It should be remembered that a person in the lawful possession of goods of another has got insurable interest so long he is responsible for the goods.
Mere possession without responsibility does not carry any insurable interest.
Similarly, a person having illegal possession of goods has got no insurable interest, e.g., thieves.
One important point concerning insurable interest is that it must be capable of being valued in terms of money. Sentimental value is no criterion.
When Insurable Interest Must Exist
The question as to when insurable interest must exist varies depending on the type of insurance. The position is as follows;
- Marine: Insurable interest must exist at the time of claim although it need not exist at the time of effecting the policy. However, at the time of effecting the policy, the insured must prove that he is going to acquire insurable interest soon. (Marine Insurance Act, 1906).
- Fire: Insurable interest must exist both at the time of effecting the policy and at the time of claim.
- Life: Insurable interest must exist at the time of effecting the policy and it may not exist at the time of claim. For example, if a creditor takes out a policy on the life of a debtor and subsequently the debtor pays back the loan, nevertheless, the creditor can continue the policy as per original terms and shall be entitled to sum assured either on death of the debtor or on maturity, even though at the time of claim there existed no insurable interest. (The rule was laid down in the English Case Dalby V. The India and London Life Assurance Co., 1854).
- Accident: Like fire, insurable interest must exist both at the time of effecting the policy and at the time of claim.
It should be remembered that in the absence of insurable interest the contract should be void ab-initio.
Therefore, the underwriters have to see the position of insurable interest at the time of issuance of the policy and similarly, the Claims Manager has to see the position of insurable interest at the time of settling a claim.
Insurable Interest in Life Insurance
Insurable interest is the pecuniary interest; the insured must have an insurable interest in the life to be insured for a valid contract insurable interest arises out of the pecuniary relationship that exists between the policy-holder and the life assured so that the former stands to lose by the death of the latter and/or continues to gain by his survival.
If such a relationship exists, then the former has an insurable interest in the life of the latter.
The loss should be monetary.
Mere emotion and expectation do not institute insurable interest in the life of his friend or father merely because he gets valuable advice from them.
The general rule of insurable interest in life insurance
- Time of insurable interest: The insurable interest must exist at the time of the proposal. Policy, without the insurable interest, will be the wager. It is not essential that the insurable interest must be present at the time of the claim.

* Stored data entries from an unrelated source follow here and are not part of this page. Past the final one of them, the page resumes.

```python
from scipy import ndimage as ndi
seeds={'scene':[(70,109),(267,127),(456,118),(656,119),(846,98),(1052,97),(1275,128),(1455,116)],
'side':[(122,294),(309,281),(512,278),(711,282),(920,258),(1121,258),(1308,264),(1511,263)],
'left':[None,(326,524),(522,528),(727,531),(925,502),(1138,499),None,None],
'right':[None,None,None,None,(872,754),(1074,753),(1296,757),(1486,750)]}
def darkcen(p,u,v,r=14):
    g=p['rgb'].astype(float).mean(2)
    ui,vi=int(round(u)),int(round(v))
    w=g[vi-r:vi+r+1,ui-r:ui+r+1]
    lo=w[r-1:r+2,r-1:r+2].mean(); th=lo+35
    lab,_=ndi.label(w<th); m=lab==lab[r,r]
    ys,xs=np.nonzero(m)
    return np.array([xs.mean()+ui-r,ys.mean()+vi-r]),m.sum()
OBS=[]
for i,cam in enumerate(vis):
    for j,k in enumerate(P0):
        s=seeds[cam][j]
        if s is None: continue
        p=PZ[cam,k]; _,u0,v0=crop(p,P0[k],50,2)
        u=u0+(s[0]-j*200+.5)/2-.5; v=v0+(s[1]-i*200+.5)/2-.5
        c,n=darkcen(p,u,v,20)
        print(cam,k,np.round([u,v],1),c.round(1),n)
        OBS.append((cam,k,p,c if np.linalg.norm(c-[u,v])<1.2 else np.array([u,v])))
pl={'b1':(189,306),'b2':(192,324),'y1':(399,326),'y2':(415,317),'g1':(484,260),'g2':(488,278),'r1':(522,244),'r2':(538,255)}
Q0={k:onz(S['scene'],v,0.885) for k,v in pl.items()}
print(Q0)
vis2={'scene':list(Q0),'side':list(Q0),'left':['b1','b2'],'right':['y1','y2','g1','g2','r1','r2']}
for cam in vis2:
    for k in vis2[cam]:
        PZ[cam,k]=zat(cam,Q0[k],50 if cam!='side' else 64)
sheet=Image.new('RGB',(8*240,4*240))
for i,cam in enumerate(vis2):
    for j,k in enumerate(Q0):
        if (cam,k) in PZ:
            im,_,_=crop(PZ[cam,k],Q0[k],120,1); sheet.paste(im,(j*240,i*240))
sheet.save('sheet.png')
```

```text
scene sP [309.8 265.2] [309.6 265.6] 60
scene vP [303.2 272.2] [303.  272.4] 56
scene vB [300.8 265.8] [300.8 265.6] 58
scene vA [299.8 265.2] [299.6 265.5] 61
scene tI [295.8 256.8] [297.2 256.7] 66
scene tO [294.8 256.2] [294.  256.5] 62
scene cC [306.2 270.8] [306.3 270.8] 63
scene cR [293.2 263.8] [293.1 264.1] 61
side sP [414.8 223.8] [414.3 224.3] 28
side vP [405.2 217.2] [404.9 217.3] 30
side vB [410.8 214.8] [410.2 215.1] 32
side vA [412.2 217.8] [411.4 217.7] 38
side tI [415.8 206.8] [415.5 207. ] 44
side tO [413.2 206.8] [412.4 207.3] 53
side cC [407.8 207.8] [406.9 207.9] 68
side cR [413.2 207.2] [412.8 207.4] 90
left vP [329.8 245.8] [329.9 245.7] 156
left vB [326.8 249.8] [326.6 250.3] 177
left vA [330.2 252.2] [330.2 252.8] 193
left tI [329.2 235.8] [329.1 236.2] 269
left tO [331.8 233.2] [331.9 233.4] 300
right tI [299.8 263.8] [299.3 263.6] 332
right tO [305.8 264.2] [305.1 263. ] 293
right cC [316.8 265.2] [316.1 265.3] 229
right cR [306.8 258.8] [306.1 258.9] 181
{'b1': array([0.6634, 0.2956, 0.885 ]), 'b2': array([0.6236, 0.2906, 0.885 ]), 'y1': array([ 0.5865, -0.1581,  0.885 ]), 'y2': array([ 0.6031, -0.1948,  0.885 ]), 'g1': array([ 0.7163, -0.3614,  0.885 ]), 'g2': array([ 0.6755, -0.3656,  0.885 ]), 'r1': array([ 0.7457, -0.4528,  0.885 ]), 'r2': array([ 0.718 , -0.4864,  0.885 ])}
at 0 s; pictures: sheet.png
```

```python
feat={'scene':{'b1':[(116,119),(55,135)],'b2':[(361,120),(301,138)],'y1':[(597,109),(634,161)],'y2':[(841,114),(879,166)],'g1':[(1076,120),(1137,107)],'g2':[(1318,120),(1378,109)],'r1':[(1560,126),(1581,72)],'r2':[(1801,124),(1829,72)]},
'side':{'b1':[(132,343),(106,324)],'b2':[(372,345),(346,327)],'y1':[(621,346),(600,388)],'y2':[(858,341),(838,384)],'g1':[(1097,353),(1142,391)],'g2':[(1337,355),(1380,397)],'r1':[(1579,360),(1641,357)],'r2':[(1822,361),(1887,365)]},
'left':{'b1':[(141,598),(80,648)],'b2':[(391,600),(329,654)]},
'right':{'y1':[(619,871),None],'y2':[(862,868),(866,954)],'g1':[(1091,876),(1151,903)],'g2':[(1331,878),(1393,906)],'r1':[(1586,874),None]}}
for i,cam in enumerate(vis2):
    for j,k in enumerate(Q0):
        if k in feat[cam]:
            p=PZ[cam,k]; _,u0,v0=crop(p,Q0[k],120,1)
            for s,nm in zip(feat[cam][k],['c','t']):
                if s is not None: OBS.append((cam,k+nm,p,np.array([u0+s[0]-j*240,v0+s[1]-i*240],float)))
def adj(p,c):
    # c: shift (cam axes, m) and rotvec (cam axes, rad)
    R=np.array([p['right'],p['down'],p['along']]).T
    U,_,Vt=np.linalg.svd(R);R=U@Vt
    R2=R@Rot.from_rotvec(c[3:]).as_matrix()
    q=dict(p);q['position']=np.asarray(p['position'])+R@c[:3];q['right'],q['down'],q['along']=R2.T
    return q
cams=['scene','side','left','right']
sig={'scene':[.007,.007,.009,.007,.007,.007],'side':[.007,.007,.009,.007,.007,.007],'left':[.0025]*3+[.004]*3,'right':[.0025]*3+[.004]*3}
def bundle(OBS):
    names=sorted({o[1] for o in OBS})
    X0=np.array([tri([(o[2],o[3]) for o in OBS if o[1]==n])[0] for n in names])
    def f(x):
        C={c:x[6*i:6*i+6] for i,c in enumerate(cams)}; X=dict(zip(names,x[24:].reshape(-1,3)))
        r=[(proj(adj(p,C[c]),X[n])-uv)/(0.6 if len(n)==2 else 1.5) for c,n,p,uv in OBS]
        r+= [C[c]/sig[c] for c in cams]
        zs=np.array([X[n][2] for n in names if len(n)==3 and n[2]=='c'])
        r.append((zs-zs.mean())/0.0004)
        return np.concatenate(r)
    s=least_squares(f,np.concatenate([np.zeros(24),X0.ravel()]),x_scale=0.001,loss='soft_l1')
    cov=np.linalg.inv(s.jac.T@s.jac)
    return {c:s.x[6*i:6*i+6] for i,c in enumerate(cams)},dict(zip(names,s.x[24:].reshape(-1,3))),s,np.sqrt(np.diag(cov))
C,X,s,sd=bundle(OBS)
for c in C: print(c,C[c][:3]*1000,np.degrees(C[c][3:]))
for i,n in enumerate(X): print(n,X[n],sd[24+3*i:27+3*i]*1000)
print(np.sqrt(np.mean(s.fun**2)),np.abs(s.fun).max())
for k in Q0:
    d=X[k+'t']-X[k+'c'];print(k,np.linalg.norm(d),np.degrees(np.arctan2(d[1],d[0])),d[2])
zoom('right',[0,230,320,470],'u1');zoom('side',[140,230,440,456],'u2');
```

- Services: Except for the services of wife, the services of other relatives will not essentially form insurable interest. There must be a financial relationship between the proposer and the life assured. In other words, the services performed by the son without dependence on his father, will not constitute the insurable interest of the father in the life of his soul. Vice-versa is not essential for forming insurable interest.
- Insurable interest must be valuable: In the business relationship, the value or extent of the insurable must be determined to avoid a wagering contract of the additional insurance. Insurance is limited only up to the amount of insurable interest.
- Insurable interest should be valid: Insurable interest should not be against public policy and law should recognize it. Therefore, the consent of life assured is essential before the policy can be issued.
- The legal responsibility may be the basis of insurable interest: Since the person will suffer financially up to the extent of responsibility, the proposal has insurable interest to that extent, for instance, a person will be under legal responsibility to expense at the funeral of his wife and children, and he can purchase insurance in their lives up to that extent.
- Insurable interest must be definite: The insurable interest must be present definitely at the time of the proposal. The mere expectation of gain or support will not constitute the insurable interest.
- Legal consequence: The insurable interest must be there to form legal and valid insurance contracts without insurable interest would be invalid.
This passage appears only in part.